Paris, la capitale des oldtimers

©doc

Les 8 et 9 février, Paris va entendre vrombir les plus belles voitures au monde lors d’enchères organisées par les maisons Artcurial et Bonhams.

Les amateurs auront la difficile tâche de choisir entre une fantastique Bugatti 57, estimée à 3 à 3,5 millions d’euros, une élégante Alfa 6C 1942, estimée à 1 à 1,3 million d’euros, une extraordinaire Ferrari 250 GT 1958, estimée à 7 à 9 millions d’euros et une pléthore de Porsche 356, de Ferrari Teslarossa ou de Jaguar type E. Bien entendu, les deux salles de vente proposent l’incontournable Mercedes 300 SL 1957 estimée à une valeur de 800.000 à 1,2 millions d’euros. Ce sont des voitures qui ont marqué leur époque et passent les effets de mode. Elles s’apparentent à de véritables œuvres d’art.

©Thomas Vanhaute

Pour déterminer leur juste valeur, "il faut analyser ce que représentait la voiture lors de son lancement, son originalité esthétique et technique ainsi que sa qualité de fabrication", explique Xavier Molenaar, fondateur du site belge Oldtimerfarm, qui possède 300 ancêtres de stock. Ne placez pas trop d’espoirs dans une Renault 16 ou une Opel Ascona… Même BMW semble souffrir de ses lignes trop classiques. Une mythique Ford T centenaire en parfait état de fonctionnement se négocie largement sous les 20.000 euros.

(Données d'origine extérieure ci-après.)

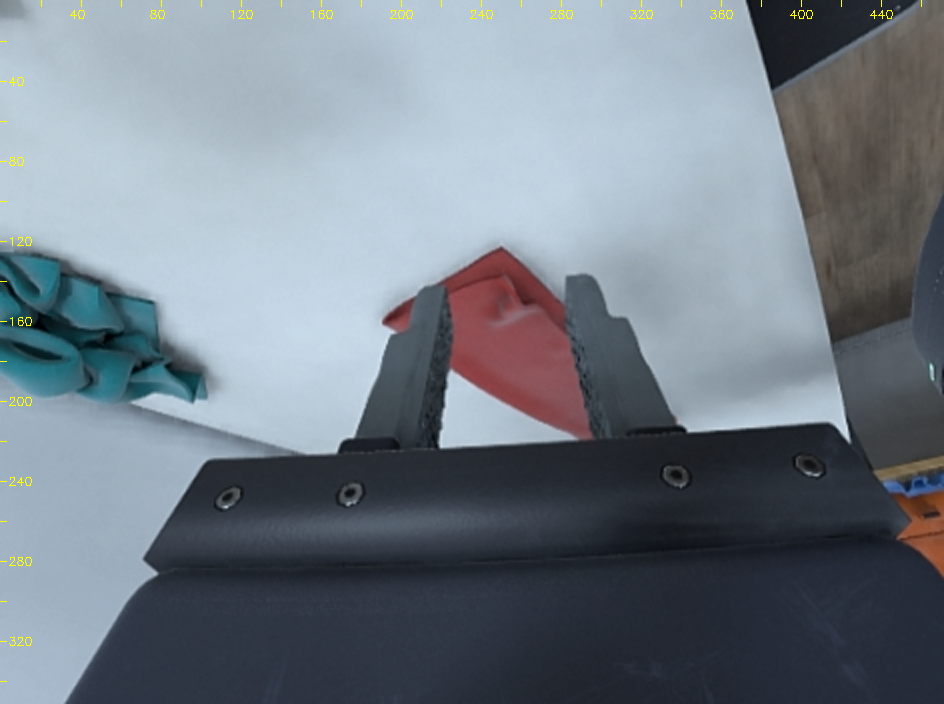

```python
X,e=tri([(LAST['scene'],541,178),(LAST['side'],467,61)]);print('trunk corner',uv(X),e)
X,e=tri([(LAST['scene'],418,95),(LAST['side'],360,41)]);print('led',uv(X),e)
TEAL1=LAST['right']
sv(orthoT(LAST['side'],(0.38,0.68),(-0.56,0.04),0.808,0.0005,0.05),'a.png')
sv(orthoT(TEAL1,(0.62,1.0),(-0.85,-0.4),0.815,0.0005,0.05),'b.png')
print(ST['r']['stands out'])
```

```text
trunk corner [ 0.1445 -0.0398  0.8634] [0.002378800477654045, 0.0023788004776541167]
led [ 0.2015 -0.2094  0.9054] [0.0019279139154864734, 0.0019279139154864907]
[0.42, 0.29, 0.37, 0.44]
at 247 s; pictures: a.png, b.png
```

Le prix d’achat n’est pas un critère aussi important que l’exclusivité due à un nombre limité de voitures produites (veillez à privilégier les premières séries) ou encore existantes. Une Rolls Royce Silver Shadow, la voiture préférée des têtes couronnées, se négocie à un prix proche d’une très belle Peugeot 205 GTi! "Les propriétaires de Rolls Royce ont souvent très bien entretenu leur voiture et toutes celles qui ont été produites existent toujours. Cela fait des milliers d’exemplaires, sans qu’il y ait autant d’amateurs. La cote est donc tirée vers le bas", précise Molenaar.

Alfa 6C ©Thomas Vanhaute

La qualité d’un modèle peut résulter de l’histoire de son propriétaire ou encore des résultats obtenus en course pour les voitures de compétition. Un point d’attention essentiel: il est impératif de bien vérifier l’état de la voiture et d’anticiper les frais futurs de restauration. "Une voiture ne reste pas éternellement en bon état. Sa valeur sera généralement la plus basse après 16 à 17 ans d’âge. Les caoutchoucs sont poreux, les tissus usés et les pneus n’offrent plus la même adhérence. Une restauration de plusieurs dizaines de milliers d’euros sera incontournable. La valeur de l’automobile remonte lorsque le véhicule approche de ses 25 à 30 années d’existence. Une voiture en très bon état vaudra deux fois plus que sa version à restaurer", explique Molenaar.

Le marché des voitures anciennes confirme une poursuite de l’envolée des prix pour les modèles les plus exceptionnels, avec une baisse parfois sensible pour ceux qui ne sont ni rares, ni originaux. "Les Porsche ou les Ferrari ont connu deux années de croissance de 30%. Mais en 2017, leur valeur a diminué de près de 30%. Les autres marques restent stables. Les vrais collectionneurs sont de plus en plus exigeants sur la qualité", remarque Molenaar. Les grandes marques (Porsche, Aston Martin, Ferrari,..) restent des valeurs sûres comme, en général, les cabriolets. L’amateur de risque peut éventuellement se pencher sur la cotation des premiers SUV, qui sont très à la mode aux États-Unis (les premiers BMW X5, Range Rover ou Mercedes ML), sans garantie de plus-value conséquente. Un site intéressant pour connaître gratuitement la cotation des Oldtimers: Hagerty.com.